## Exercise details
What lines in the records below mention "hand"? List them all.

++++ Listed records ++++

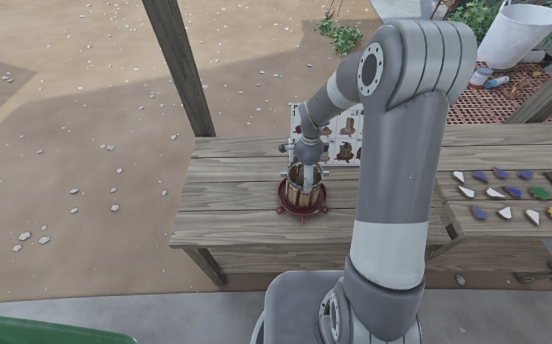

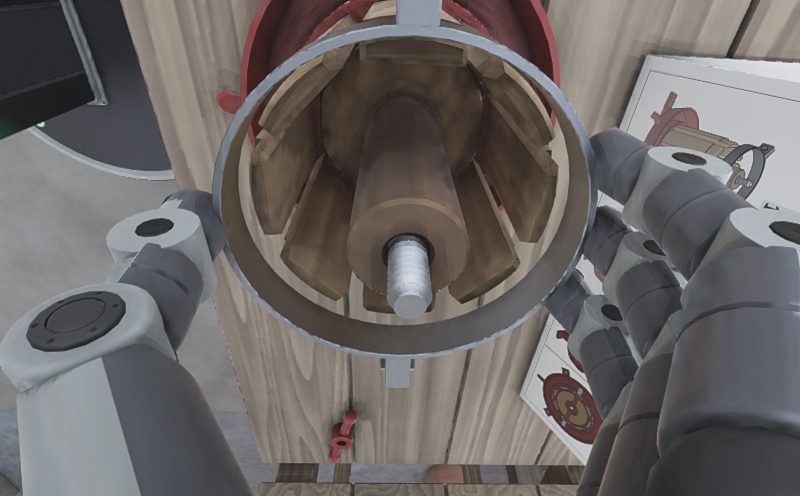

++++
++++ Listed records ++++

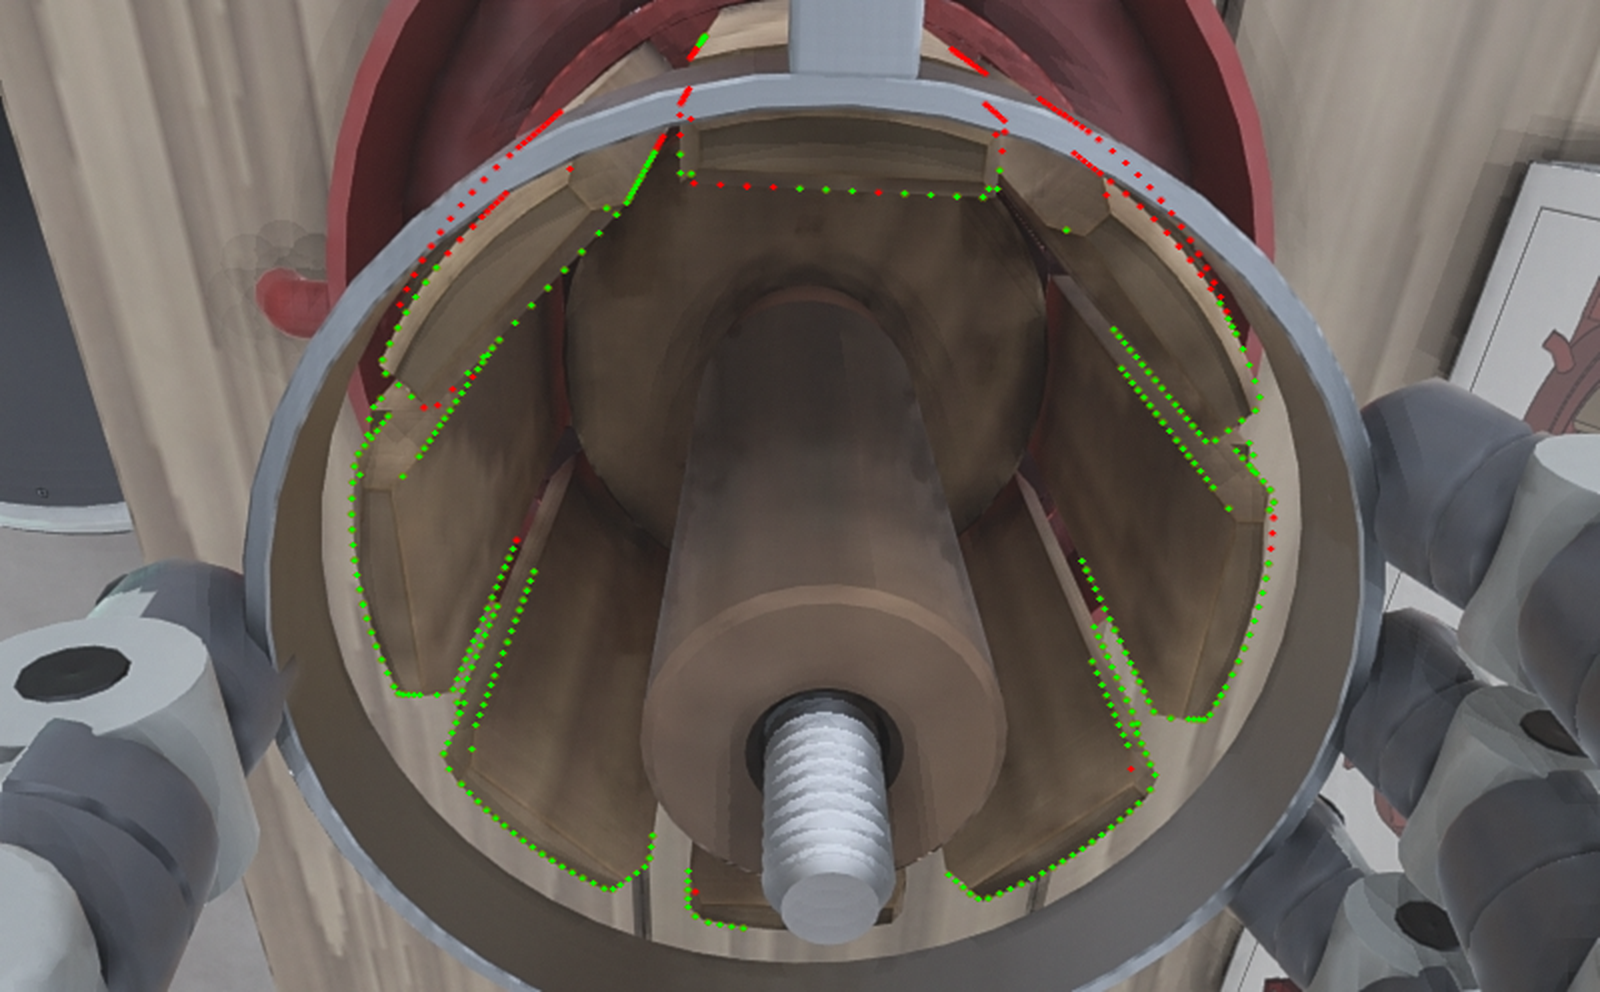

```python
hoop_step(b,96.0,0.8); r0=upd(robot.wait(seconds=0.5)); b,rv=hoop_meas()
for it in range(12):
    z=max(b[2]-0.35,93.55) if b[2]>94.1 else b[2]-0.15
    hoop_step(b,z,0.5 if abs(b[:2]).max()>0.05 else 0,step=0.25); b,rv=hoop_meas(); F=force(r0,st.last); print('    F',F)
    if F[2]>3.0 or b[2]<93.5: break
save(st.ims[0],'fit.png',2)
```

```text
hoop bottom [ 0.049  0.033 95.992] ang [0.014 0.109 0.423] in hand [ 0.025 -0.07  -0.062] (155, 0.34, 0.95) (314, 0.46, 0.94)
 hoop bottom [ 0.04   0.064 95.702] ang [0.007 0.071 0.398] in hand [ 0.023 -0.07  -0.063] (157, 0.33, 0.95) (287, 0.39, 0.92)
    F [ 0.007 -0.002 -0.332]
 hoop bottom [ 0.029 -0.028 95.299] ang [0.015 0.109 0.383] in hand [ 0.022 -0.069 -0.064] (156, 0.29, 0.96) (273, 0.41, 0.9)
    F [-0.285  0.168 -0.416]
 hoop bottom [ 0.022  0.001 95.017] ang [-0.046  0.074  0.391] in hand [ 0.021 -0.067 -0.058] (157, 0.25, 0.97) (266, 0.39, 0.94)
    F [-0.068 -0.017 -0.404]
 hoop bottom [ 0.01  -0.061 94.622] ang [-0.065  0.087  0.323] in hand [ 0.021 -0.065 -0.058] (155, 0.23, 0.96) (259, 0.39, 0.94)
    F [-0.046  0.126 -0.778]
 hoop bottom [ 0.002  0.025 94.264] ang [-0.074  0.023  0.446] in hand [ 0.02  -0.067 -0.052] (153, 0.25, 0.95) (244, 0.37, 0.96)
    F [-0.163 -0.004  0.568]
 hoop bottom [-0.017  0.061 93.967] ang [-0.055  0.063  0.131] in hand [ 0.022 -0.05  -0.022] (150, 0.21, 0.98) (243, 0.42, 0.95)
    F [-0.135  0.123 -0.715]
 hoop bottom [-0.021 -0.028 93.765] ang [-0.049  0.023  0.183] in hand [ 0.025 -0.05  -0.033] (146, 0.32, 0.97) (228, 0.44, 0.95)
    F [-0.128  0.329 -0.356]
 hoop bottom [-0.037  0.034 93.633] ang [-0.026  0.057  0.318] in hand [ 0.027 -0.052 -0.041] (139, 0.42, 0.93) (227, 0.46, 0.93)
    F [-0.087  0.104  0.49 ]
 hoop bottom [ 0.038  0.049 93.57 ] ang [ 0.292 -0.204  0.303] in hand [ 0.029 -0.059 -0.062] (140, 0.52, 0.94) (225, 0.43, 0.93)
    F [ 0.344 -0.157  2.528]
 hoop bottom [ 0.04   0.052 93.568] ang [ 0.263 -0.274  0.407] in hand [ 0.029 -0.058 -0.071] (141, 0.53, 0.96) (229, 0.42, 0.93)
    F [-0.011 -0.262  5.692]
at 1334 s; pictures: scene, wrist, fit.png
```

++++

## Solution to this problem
hoop bottom [ 0.049  0.033 95.992] ang [0.014 0.109 0.423] in hand [ 0.025 -0.07  -0.062] (155, 0.34, 0.95) (314, 0.46, 0.94)
 hoop bottom [ 0.04   0.064 95.702] ang [0.007 0.071 0.398] in hand [ 0.023 -0.07  -0.063] (157, 0.33, 0.95) (287, 0.39, 0.92)
 hoop bottom [ 0.029 -0.028 95.299] ang [0.015 0.109 0.383] in hand [ 0.022 -0.069 -0.064] (156, 0.29, 0.96) (273, 0.41, 0.9)
 hoop bottom [ 0.022  0.001 95.017] ang [-0.046  0.074  0.391] in hand [ 0.021 -0.067 -0.058] (157, 0.25, 0.97) (266, 0.39, 0.94)
 hoop bottom [ 0.01  -0.061 94.622] ang [-0.065  0.087  0.323] in hand [ 0.021 -0.065 -0.058] (155, 0.23, 0.96) (259, 0.39, 0.94)
 hoop bottom [ 0.002  0.025 94.264] ang [-0.074  0.023  0.446] in hand [ 0.02  -0.067 -0.052] (153, 0.25, 0.95) (244, 0.37, 0.96)
 hoop bottom [-0.017  0.061 93.967] ang [-0.055  0.063  0.131] in hand [ 0.022 -0.05  -0.022] (150, 0.21, 0.98) (243, 0.42, 0.95)
 hoop bottom [-0.021 -0.028 93.765] ang [-0.049  0.023  0.183] in hand [ 0.025 -0.05  -0.033] (146, 0.32, 0.97) (228, 0.44, 0.95)
 hoop bottom [-0.037  0.034 93.633] ang [-0.026  0.057  0.318] in hand [ 0.027 -0.052 -0.041] (139, 0.42, 0.93) (227, 0.46, 0.93)
 hoop bottom [ 0.038  0.049 93.57 ] ang [ 0.292 -0.204  0.303] in hand [ 0.029 -0.059 -0.062] (140, 0.52, 0.94) (225, 0.43, 0.93)
 hoop bottom [ 0.04   0.052 93.568] ang [ 0.263 -0.274  0.407] in hand [ 0.029 -0.058 -0.071] (141, 0.53, 0.96) (229, 0.42, 0.93)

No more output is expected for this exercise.